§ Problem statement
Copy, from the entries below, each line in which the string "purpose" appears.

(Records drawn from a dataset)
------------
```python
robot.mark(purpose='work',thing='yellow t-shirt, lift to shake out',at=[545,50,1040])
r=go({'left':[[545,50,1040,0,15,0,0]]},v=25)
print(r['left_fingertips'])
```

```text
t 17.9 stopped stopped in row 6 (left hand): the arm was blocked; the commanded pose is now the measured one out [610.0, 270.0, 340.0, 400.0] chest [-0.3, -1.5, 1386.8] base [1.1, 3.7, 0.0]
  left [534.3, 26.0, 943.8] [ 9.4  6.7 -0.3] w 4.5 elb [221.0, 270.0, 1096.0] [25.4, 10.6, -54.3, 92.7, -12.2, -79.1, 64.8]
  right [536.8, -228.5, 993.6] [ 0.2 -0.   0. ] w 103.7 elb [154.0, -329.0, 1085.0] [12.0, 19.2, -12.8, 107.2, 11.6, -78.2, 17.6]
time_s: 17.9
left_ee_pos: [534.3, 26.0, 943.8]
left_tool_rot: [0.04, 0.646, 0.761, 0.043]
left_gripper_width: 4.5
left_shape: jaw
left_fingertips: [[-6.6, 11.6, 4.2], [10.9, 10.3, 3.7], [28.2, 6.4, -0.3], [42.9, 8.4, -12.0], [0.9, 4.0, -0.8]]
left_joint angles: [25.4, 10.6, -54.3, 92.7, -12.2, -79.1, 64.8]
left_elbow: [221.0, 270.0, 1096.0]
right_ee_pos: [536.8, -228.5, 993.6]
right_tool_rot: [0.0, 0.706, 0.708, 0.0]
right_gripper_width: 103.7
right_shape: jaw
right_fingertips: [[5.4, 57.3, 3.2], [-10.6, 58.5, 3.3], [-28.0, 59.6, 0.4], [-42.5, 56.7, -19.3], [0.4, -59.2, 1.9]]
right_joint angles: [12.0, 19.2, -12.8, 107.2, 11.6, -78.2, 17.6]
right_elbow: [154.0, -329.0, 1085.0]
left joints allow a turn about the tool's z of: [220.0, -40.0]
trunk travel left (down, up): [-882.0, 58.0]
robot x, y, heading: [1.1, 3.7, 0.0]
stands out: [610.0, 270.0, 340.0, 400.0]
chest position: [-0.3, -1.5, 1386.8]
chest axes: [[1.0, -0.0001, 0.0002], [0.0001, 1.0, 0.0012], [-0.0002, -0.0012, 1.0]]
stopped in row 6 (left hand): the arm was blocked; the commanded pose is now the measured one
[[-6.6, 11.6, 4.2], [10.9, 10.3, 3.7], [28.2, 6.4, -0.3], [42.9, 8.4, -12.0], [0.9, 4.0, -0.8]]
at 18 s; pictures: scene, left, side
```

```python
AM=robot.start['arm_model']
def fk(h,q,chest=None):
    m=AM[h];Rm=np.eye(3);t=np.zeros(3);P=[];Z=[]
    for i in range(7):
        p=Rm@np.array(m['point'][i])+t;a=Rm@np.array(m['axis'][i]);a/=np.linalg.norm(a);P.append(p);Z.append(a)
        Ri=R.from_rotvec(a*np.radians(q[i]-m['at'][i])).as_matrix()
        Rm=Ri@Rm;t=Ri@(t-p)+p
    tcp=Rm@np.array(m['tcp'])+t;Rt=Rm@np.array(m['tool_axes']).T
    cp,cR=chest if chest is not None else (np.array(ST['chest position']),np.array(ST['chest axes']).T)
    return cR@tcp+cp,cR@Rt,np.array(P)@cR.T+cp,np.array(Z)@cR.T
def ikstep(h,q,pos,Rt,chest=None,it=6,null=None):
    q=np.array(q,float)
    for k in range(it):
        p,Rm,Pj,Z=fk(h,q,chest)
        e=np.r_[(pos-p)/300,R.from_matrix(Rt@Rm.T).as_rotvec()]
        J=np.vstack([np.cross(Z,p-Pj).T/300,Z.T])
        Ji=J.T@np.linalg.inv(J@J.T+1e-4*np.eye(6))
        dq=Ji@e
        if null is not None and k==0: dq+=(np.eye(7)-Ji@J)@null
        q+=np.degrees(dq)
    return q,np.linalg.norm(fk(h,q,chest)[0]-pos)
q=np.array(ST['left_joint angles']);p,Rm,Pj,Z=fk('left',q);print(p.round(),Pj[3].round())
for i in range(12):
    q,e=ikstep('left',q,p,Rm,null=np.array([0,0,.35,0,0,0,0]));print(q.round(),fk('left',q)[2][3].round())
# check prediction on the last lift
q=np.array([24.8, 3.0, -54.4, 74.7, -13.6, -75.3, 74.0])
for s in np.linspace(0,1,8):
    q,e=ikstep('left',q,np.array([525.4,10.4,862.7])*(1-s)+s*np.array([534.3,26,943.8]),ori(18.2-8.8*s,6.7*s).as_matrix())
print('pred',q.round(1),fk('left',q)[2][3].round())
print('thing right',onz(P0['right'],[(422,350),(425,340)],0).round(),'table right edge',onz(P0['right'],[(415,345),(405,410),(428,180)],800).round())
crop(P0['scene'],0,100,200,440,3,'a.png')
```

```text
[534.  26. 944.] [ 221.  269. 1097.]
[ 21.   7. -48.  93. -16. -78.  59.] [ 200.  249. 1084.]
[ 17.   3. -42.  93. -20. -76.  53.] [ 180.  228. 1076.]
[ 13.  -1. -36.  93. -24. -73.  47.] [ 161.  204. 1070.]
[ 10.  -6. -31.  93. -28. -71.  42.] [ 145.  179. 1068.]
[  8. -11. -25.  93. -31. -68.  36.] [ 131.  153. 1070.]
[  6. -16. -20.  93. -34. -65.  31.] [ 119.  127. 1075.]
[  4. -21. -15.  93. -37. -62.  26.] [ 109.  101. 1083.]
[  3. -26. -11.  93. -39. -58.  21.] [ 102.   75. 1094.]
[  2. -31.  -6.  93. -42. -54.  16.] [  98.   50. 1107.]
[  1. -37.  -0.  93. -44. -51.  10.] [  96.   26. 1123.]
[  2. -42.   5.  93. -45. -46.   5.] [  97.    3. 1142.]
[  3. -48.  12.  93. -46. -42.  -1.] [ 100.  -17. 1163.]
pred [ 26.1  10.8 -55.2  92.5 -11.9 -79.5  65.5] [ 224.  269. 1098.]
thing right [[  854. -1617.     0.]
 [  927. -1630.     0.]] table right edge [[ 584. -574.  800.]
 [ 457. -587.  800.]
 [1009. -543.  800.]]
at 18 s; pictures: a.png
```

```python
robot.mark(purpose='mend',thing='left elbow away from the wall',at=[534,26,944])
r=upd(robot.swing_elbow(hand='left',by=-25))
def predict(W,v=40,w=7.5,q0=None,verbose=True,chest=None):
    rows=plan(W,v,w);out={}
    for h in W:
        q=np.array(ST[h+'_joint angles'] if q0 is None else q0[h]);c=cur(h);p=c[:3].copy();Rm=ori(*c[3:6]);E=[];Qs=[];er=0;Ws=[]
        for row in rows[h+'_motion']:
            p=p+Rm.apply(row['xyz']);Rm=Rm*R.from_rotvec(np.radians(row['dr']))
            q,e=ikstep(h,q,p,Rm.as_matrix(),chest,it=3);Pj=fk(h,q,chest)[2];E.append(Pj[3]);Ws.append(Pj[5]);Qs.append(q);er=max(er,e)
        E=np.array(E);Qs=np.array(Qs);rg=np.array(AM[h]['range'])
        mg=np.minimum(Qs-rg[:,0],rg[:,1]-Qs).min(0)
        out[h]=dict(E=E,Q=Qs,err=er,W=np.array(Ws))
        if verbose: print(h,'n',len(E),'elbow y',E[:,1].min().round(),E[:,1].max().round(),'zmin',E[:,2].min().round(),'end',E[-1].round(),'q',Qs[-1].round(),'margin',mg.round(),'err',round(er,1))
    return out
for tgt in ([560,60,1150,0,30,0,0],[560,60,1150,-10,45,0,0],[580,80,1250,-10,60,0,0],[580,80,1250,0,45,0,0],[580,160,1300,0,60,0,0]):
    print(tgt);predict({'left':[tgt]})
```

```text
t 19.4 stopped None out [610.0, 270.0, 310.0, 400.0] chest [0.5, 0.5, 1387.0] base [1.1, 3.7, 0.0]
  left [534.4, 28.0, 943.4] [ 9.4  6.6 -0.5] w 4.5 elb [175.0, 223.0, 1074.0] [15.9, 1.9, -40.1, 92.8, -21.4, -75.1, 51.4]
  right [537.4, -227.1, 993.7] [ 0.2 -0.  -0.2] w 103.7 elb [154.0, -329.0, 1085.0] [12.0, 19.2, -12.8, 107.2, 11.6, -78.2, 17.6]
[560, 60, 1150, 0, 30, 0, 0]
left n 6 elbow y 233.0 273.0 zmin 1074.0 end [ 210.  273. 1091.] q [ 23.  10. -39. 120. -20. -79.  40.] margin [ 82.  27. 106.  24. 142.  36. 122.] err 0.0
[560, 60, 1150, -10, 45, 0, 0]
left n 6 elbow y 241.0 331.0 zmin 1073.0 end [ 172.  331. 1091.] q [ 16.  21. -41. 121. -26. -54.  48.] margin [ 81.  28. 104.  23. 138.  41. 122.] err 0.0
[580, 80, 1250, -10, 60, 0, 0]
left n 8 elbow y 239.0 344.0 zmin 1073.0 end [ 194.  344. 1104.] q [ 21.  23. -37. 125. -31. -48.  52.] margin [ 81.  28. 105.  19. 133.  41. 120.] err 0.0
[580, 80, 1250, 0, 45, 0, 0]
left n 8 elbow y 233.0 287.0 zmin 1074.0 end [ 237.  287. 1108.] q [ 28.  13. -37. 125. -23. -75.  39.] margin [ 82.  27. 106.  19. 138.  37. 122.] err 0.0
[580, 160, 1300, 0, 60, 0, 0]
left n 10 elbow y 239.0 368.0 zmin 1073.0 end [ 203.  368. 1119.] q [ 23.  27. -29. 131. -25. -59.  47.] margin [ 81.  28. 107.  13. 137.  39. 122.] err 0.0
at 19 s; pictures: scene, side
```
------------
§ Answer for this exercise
robot.mark(purpose='work',thing='yellow t-shirt, lift to shake out',at=[545,50,1040])
robot.mark(purpose='mend',thing='left elbow away from the wall',at=[534,26,944])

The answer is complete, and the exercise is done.